Emerging growth company [X]
If an emerging growth company, indicate by check mark if the
registrant has elected not to use the extended transition period
for complying with any new or revised financial accounting
standards provided pursuant to Section 13(a) of the Exchange
Act. ☐
Item 1.01 Entry into a Definitive Material Agreement.
The Offering
On March 7, 2021, AzurRx BioPharma, Inc. (the
“Company”) entered into a securities purchase agreement
(the “Purchase Agreement”) with single institutional
investor, pursuant to which the Company agreed to sell, in a
registered direct offering (the “Offering”) priced at
the market under Nasdaq rules, (i) 5,800,000 shares of the
Company’s common stock, par value $0.0001 (the “Common
Stock”), (ii) pre-funded warrants (the “Pre-Funded
Warrants”) to purchase up to 2,058,548 shares of Common
Stock, with an exercise price of $0.01 per share and no expiration
term and (iii) warrants (the “Warrants”) to purchase an
aggregate of 3,929,274 shares of Common Stock with an exercise
price of $1.21 per share and an expiration term of five years from
the date of issuance. The price per share and accompanying warrants
was $1.2725.
The aggregate gross proceeds from the Offering, excluding the net
proceeds, if any, from the exercise of the Warrants will be
approximately $10.0 million, and the closing is expected to occur
on March 10, 2021 (the “Closing Date”).
The net proceeds to the Company from the Offering, after deducting
the placement agent’s fees and expenses and estimated
offering expenses, are expected to be approximately $9.1 million.

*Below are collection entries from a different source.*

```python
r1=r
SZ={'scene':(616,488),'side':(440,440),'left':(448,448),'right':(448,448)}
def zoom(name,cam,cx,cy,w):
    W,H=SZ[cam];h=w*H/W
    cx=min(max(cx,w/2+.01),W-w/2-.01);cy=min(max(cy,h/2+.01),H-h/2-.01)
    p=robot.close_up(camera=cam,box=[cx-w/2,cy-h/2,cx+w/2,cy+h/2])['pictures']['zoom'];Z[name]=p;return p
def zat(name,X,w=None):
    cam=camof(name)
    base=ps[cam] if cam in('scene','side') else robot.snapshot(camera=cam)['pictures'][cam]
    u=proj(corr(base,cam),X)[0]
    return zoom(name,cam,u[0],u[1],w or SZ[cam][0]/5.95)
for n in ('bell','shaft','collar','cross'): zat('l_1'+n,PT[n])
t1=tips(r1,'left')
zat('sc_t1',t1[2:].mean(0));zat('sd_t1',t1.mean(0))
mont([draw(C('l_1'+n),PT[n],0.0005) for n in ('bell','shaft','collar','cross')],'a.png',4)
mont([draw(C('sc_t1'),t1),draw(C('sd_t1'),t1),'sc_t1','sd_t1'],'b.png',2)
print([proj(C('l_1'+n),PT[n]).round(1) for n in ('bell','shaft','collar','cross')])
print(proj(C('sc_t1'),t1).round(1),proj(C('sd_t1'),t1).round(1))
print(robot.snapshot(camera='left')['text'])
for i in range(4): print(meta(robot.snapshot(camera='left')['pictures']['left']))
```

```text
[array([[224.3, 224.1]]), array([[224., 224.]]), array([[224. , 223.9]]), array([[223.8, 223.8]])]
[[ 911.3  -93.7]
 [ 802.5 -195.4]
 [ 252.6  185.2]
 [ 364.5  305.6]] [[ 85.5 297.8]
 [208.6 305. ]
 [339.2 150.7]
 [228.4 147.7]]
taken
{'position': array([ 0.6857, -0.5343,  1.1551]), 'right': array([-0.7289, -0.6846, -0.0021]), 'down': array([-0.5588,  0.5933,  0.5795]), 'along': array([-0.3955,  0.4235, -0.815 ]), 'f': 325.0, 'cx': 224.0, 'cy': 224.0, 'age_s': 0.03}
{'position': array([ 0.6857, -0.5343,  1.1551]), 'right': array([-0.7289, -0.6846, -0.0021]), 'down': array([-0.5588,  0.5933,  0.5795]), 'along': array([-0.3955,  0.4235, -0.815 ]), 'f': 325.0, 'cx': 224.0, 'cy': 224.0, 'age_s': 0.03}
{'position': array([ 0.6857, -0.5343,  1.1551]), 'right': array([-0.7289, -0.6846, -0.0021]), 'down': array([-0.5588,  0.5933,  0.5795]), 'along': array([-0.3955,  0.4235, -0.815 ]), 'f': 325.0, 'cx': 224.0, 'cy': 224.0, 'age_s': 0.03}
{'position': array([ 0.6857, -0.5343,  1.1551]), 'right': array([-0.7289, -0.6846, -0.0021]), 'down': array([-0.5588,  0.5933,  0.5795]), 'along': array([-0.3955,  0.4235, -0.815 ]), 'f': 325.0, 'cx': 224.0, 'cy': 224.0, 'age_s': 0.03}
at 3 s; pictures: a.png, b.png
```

The Company intends to use the net proceeds to initiate its two
niclosamide clinical programs in the first half of 2021, a Phase 2
clinical trial for COVID-19 GI infections and a Phase 1b/2a trial
for immune checkpoint inhibitor induced colitis, respectively, and
for other general corporate purposes.
The offering of the securities described above is being made
pursuant to the Company’s effective shelf registration
statement on Form S-3 (Registration No. 333-231954) filed with
the Securities and Exchange Commission (the “SEC”) on
June 21, 2019, and declared effective on June 25, 2019. The Company
will file a prospectus supplement with the SEC in connection with
the sale of such securities.
In the Purchase Agreement, the Company has agreed not to issue,
enter into any agreement to issue or announce the issuance or
proposed issuance of, any shares of Common Stock or any securities
convertible into or exercisable or exchangeable for shares of
Common Stock or file any registration statement or prospectus, or
any amendment or supplement thereto for 50 days after the Closing
Date. In addition, the Company has agreed not to effect or enter
into an agreement to effect any issuance of Common Stock or any
securities convertible into or exercisable or exchangeable for
shares of Common Stock involving a variable rate transaction (as
defined in the Purchase Agreement) until the one-year anniversary
of the date of the Purchase Agreement, subject to certain
exceptions.
The Purchase Agreement contains customary representations,
warranties and agreements by the Company, customary conditions to
closing, indemnification obligations of the Company and the
purchaser, including for liabilities arising under the Securities
Act, other obligations of the parties and termination provisions.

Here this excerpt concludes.